Even the mere act of writing is political. Accusing writers of “doing politics” is absurd. That’s what they do anyway. They work with material from a world moulded by social and political pressures, and take a stand. In a free country, even the personal is political, remember? And in a country where the very vocal and twitter-happy Prime Minister makes no comment against atrocious attacks on dalits, Muslims, dissenting writers and liberal thinkers, or on a growing culture of intolerance and fascism, there is reason to worry. But targeting the Sahitya Akademi is not the only way of marking your protest. That is rather elitist anyway, where only those who have got an award can return it. Maybe because of its elitism, it has worked. Now we need to move on.
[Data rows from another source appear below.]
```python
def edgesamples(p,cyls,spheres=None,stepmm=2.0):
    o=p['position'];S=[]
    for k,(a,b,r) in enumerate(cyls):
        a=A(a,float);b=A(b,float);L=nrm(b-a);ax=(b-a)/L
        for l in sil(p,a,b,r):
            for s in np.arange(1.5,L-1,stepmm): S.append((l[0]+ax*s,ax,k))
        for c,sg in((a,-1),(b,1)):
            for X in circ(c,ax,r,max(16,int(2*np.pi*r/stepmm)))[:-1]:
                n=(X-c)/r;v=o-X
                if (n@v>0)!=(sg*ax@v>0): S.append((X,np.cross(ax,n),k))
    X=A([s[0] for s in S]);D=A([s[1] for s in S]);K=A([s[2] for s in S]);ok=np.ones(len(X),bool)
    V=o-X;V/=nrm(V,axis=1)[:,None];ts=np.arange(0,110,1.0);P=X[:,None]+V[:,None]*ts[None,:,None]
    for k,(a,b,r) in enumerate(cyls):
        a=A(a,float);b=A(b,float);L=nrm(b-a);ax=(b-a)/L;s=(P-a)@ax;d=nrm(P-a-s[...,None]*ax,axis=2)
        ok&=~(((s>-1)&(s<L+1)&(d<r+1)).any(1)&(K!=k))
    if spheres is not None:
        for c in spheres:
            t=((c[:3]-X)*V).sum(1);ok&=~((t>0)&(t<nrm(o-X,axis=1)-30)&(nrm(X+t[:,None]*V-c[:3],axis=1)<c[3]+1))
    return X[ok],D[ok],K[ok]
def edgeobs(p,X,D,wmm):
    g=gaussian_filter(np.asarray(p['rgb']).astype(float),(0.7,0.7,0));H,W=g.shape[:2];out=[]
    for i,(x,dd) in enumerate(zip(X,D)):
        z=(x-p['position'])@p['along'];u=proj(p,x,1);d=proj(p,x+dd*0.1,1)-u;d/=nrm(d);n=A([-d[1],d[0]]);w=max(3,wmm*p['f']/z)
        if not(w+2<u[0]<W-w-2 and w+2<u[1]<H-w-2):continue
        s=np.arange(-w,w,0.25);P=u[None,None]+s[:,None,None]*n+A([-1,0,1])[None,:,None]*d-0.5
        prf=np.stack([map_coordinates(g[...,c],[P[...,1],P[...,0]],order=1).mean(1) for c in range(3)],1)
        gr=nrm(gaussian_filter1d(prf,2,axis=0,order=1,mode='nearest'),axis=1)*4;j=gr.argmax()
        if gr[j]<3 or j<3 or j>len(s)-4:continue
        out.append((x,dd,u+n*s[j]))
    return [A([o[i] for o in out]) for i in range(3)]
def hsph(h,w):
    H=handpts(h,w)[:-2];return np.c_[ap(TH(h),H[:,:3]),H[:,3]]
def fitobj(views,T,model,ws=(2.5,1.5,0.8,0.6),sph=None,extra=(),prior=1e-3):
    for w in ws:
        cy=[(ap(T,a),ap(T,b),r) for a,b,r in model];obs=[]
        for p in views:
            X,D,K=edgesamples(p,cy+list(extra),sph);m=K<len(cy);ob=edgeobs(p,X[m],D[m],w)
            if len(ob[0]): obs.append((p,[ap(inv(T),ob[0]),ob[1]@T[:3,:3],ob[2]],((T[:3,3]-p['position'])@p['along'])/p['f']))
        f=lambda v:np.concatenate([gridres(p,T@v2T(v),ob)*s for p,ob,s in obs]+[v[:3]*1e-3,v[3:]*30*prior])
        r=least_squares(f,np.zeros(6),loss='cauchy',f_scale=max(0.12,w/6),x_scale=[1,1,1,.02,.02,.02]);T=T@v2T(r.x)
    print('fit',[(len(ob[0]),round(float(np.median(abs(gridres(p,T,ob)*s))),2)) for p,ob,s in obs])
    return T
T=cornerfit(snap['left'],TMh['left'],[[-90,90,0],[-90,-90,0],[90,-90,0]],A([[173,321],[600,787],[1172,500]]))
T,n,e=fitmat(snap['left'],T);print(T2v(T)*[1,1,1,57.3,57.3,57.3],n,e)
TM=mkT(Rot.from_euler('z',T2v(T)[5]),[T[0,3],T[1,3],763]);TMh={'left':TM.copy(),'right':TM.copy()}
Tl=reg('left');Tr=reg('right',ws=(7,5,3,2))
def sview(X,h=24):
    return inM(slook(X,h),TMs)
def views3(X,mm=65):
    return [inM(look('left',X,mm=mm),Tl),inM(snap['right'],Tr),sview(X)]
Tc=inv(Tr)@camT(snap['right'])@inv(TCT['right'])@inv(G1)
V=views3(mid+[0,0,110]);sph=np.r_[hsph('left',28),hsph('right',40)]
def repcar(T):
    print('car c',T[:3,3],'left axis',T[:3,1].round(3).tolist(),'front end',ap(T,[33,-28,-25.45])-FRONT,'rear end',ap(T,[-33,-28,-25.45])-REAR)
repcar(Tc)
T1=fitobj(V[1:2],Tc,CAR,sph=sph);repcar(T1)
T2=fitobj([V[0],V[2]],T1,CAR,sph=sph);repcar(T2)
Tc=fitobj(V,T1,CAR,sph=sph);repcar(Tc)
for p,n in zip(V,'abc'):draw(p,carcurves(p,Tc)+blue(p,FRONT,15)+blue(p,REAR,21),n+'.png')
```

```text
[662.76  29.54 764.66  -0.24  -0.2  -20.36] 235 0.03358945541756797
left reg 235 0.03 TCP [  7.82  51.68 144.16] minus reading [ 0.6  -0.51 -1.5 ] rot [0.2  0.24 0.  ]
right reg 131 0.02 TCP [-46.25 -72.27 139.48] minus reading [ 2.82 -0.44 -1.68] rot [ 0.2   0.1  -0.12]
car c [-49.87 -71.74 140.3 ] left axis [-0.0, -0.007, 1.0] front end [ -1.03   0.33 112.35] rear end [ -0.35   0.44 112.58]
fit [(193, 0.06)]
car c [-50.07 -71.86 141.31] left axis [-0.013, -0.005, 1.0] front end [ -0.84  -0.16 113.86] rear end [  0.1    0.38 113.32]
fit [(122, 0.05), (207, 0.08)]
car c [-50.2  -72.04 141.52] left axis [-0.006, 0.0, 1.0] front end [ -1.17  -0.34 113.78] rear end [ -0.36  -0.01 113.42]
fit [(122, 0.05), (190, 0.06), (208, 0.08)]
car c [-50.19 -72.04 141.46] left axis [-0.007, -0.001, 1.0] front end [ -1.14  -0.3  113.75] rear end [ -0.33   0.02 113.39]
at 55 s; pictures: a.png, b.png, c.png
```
Because it is essential to have an autonomous body like the Sahitya Akademi that is funded by the government. It furthers the commitment of the Indian state to be fair to our two dozen literary languages. It is committed to seek out and reward good writing in all these languages, to encourage new writers and translators. It has the government network at its disposal, and no private or corporate award can approximate the reach of the government in our land of many voices and many tongues. It would also be difficult for corporate awards to judge all languages at par, they are likely to be prejudiced towards power languages and bigger literary markets. So it is vital that the Sahitya Akademi stays alive and autonomous.

But over the years the Akademi has been losing its worth. An author like V.P. Tiwari may find it difficult to hold his own as president of the organisation that was once headed by Jawaharlal Nehru or S. Radhakrishnan, and more recently by U.R. Ananthamurthy and Sunil Gangopadhyay. Besides, it is teeming with controversies. We should nurse it back to health. Among the other protests that many of us are involved with, there is the letter from Bengal’s writers (including several Akademi winners) and intellectuals to the president, that is now being signed by intellectuals and concerned members of civil society around the country. It is time we demanded results from the guardian of the Constitution.